Blisko 4,5 promila alkoholu w organizmie miał 36-latek, który wybrał się na przejażdżkę alfa romeo. Jego podróż zakończyła się w przydrożnym rowie, z którego nie potrafił się już wydostać.
- Kierowca alfa romeo usiłował z niego wyjechać, ale nie był w stanie tego zrobić. Mundurowi podjechali do 36-letniego lublinianina i sprawdzili jego stan trzeźwości alkomatem. Wyszło na jaw, że był kompletnie pijany - wyjaśnia Anna Smarzak z Komendy Wojewódzkiej Policji w Lublinie.

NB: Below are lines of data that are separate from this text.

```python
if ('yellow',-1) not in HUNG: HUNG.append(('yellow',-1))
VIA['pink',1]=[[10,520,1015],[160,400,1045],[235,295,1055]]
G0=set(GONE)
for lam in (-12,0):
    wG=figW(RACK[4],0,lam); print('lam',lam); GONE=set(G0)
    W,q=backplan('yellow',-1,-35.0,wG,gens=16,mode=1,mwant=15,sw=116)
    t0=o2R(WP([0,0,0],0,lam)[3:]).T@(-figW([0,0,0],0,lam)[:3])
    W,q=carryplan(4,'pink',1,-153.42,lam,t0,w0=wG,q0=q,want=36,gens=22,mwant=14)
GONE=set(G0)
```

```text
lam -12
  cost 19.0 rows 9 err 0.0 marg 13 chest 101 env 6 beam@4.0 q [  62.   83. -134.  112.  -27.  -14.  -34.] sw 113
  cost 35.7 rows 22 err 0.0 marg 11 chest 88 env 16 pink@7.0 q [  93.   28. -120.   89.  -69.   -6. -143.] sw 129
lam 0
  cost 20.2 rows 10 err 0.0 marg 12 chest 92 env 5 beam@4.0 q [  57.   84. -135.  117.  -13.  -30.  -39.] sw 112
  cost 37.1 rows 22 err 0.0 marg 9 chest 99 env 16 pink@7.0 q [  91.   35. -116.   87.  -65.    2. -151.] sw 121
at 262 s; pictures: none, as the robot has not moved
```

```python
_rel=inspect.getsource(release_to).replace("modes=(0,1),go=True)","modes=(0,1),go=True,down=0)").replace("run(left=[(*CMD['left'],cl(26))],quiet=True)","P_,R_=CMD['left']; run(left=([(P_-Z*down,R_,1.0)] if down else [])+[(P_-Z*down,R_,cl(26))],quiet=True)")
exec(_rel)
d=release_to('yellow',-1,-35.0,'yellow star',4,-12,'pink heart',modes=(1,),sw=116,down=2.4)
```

Urządzenie wskazało blisko 4,5 promila alkoholu. O zdarzeniu patrol powiadomił dyżurnego jednostki. Policjanci uniemożliwili pijanemu kierowcy kontynuowanie jazdy. Jego pojazd został przekazany osobie, którą wskazał.
Jak się okazało, to nie pierwsza jazda 36-latka z promilami, ponieważ w styczniu został zatrzymany na jeździe w stanie nietrzeźwości. Materiały w tej sprawie przekazano do sądu z wnioskiem o ukaranie.
Za jazdę w stanie nietrzeźwości kodeks karny przewiduje karę do 2 lat więzienia.